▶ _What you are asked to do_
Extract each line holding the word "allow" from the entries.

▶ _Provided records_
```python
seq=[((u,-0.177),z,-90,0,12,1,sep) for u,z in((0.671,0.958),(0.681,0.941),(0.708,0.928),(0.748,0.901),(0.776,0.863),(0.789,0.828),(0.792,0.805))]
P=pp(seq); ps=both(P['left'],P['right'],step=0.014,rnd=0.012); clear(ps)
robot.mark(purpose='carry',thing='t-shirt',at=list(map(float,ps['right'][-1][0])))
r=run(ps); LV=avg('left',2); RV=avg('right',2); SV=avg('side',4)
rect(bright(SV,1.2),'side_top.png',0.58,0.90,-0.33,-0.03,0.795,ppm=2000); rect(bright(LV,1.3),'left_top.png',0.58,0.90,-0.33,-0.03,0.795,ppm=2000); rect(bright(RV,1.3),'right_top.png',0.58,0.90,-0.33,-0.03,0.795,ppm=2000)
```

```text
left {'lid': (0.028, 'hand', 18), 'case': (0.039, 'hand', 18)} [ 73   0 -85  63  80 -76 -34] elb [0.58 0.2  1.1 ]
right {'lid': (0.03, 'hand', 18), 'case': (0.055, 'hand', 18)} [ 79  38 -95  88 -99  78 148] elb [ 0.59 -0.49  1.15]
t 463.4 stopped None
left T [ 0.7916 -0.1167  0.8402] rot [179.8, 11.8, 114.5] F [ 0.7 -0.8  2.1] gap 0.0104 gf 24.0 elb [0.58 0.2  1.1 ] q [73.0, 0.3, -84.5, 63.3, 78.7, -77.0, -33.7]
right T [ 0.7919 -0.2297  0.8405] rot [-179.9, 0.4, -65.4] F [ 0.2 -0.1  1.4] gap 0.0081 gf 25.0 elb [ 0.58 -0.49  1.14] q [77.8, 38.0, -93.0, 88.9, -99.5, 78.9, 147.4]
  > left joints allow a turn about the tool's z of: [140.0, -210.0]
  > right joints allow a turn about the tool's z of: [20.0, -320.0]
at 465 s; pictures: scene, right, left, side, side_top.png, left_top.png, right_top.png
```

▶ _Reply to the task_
  > left joints allow a turn about the tool's z of: [140.0, -210.0]
  > right joints allow a turn about the tool's z of: [20.0, -320.0]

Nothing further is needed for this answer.